En ayant relu Poussières d'étoiles, j'ai réussi à lier cette lecture, dans une vision liant l'absolu céleste et l'essence de l'odeur. En effet, le parfum est présent chez l'humain depuis plus de 4000 ans : le parfum est né avant l'écriture. Pendant 6000 ans, le parfum n'avait alors qu'un principal but : élever l'âme des hommes vers Dieu, faisant de la fumée odoriférante le lien entre l'homme et Dieu.

"Symbole d'éternité, le parfum est le substitut pour les humains de l'ambroisie des Dieux. Il ne leur confère pas l'immortalité, mais il leur permet de se rapprocher de la divinité en leur donnant accès à une dimension immatérielle. Le parfum non seulement dégage des odeurs divines, mais donne aussi ces aspects luisants que l'on peut comparer à la beauté lumineuse des habitants de l'Olympe. [...] Tout comme en Egypte, le parfum est brûlé sur les autels en l'honneur des dieux, on parfume les défunts et l'on enduit les statues des dieux ou les stèles funéraires d'une huile parfumée qui contribuent à conserver l'apparence de la vie", écrit Elisabeth de Feydeau à propos du rapport entre l'homme et le parfum en Grèce.
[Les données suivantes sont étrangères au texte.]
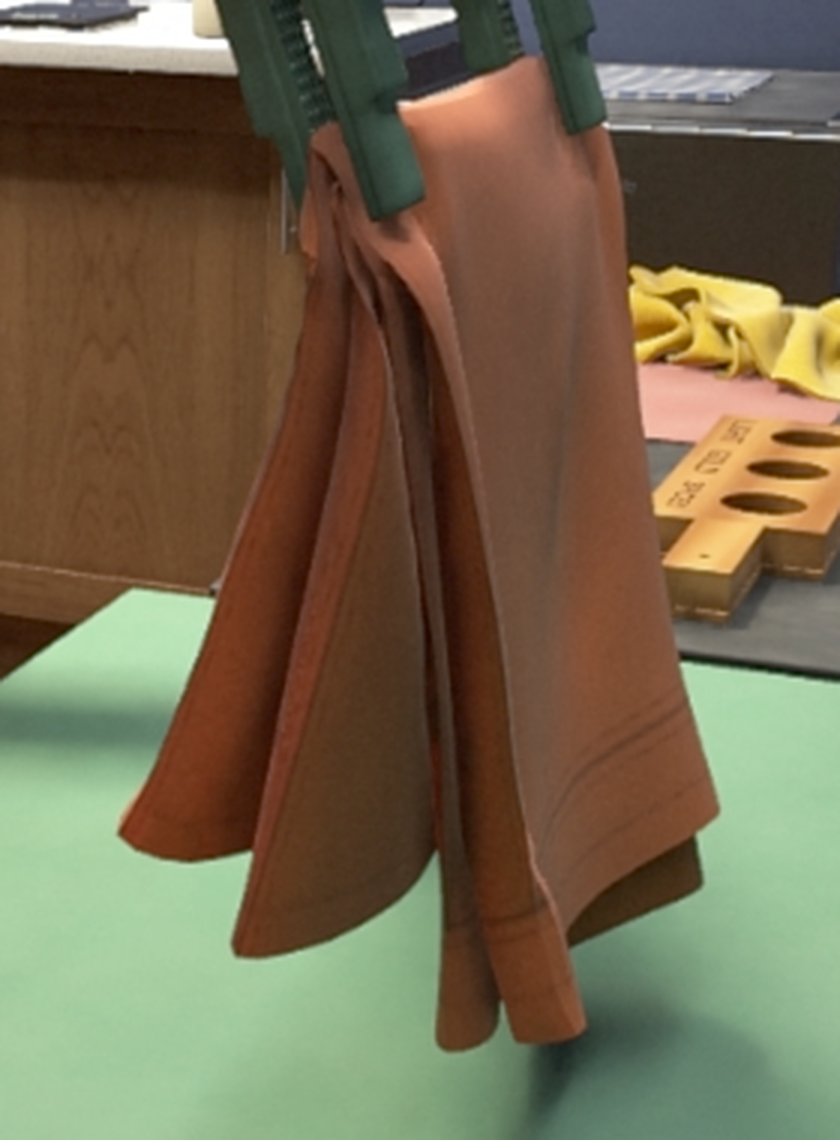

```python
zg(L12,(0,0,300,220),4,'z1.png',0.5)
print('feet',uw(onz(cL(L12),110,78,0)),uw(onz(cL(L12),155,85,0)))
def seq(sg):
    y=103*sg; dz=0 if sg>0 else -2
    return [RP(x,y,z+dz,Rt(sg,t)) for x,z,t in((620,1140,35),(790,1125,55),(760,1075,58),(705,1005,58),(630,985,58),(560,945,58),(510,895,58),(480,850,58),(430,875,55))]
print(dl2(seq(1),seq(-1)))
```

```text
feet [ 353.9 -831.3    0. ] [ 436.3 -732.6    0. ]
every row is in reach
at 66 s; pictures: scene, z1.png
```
Bien évidemment, toutes les civilisations se sont parfumées, et se ont utilisé le parfum pour communiquer avec le ciel, la terre, la nature ou le feu divin.

Vanité olfactive - l'odeur est volatile - mais beauté entre composition de l'esprit, maniement de la science et des atomes (des étoiles), le parfum est Fumée d'étoiles.